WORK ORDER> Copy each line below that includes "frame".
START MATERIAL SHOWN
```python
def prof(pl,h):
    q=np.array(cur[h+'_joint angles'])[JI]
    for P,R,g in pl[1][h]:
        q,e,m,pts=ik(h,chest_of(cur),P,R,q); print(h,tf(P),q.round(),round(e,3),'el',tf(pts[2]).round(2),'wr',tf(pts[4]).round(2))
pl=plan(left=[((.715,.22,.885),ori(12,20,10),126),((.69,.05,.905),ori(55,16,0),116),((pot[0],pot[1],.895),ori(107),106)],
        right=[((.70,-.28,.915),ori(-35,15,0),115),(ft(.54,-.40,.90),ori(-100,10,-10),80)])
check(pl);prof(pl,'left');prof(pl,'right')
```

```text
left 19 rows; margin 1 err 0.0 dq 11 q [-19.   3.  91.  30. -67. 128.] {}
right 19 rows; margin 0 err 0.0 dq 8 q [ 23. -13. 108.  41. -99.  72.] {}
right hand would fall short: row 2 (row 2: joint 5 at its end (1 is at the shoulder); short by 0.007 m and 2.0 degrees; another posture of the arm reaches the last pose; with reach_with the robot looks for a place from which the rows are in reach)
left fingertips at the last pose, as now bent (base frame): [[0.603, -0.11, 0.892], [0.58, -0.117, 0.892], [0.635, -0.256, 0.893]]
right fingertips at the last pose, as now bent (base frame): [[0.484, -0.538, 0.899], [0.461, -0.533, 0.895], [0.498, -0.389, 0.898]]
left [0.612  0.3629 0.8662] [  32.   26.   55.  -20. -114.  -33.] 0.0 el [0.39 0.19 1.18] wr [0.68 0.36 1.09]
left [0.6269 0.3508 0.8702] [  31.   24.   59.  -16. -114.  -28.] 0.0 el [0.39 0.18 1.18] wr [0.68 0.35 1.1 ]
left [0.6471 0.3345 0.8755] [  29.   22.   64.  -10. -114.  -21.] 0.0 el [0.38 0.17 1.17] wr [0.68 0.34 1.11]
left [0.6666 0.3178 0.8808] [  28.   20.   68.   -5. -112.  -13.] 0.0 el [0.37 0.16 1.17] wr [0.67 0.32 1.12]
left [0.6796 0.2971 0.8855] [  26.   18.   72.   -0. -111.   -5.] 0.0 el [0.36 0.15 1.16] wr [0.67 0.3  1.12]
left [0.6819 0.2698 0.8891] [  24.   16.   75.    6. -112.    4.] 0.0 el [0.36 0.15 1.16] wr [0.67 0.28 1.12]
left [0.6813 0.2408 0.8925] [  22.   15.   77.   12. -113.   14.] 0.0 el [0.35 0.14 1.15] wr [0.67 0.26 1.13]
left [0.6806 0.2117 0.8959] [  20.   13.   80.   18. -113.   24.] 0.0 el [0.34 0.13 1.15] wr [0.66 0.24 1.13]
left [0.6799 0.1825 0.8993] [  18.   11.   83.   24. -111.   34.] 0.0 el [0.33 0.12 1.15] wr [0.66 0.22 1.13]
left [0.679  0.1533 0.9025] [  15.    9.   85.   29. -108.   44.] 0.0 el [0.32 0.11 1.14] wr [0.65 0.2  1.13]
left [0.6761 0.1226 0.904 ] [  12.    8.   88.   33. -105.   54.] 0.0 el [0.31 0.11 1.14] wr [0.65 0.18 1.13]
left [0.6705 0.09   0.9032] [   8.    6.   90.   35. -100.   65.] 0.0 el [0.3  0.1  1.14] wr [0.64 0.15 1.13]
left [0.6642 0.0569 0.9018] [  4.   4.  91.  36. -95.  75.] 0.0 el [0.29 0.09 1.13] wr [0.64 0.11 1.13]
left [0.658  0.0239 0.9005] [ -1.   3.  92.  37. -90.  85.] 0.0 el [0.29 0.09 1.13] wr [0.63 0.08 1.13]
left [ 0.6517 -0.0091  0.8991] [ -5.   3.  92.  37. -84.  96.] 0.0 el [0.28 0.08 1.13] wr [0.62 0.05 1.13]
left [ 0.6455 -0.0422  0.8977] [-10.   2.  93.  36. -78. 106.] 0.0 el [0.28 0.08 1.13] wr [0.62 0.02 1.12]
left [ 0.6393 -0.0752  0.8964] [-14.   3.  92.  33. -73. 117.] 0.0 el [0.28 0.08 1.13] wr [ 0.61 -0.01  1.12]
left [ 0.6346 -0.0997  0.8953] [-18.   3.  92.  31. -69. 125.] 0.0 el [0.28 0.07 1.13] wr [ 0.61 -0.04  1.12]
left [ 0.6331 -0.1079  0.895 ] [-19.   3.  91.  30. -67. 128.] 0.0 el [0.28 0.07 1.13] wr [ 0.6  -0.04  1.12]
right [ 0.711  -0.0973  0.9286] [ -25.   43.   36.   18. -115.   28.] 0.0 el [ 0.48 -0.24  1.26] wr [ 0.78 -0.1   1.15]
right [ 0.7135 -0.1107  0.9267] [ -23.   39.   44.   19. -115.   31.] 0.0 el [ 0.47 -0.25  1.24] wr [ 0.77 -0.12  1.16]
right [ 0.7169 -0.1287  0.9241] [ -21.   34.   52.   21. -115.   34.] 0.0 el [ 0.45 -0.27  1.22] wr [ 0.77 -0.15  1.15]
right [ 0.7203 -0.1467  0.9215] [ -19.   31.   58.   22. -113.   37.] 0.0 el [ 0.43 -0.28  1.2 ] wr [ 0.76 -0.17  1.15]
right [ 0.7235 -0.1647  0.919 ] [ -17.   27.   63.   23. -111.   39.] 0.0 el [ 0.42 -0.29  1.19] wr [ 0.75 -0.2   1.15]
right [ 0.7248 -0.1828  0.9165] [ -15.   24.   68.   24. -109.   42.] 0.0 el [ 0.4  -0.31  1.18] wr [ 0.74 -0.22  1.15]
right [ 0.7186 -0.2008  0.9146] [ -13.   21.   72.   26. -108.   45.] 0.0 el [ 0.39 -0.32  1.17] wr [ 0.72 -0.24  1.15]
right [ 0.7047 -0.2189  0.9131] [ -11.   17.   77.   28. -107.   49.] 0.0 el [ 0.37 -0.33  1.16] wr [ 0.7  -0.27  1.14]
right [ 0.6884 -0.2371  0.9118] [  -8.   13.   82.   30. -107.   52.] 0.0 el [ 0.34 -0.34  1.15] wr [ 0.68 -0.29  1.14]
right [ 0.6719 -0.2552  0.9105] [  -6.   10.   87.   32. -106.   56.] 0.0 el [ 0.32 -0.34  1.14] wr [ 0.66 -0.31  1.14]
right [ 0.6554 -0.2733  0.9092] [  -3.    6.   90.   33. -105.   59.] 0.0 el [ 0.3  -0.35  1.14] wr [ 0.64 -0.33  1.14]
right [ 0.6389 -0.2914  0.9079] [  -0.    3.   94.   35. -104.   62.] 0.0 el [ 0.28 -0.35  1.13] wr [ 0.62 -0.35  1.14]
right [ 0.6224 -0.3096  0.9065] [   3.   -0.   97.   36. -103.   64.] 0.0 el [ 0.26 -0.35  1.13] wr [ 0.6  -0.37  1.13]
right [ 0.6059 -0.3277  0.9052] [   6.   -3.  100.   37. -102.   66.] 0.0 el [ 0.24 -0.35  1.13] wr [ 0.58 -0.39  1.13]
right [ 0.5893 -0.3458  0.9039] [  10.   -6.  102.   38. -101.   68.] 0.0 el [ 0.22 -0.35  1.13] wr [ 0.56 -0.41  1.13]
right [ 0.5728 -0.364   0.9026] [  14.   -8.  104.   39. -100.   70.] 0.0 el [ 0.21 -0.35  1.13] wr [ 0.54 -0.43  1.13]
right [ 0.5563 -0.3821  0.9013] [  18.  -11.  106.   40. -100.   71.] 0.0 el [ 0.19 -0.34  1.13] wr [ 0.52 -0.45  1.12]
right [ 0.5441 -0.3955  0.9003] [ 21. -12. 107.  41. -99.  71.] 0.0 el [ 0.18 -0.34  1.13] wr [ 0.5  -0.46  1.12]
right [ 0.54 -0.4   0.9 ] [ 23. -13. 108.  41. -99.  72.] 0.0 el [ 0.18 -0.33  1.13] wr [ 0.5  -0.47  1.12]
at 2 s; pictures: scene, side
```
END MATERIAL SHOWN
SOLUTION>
left fingertips at the last pose, as now bent (base frame): [[0.603, -0.11, 0.892], [0.58, -0.117, 0.892], [0.635, -0.256, 0.893]]
right fingertips at the last pose, as now bent (base frame): [[0.484, -0.538, 0.899], [0.461, -0.533, 0.895], [0.498, -0.389, 0.898]]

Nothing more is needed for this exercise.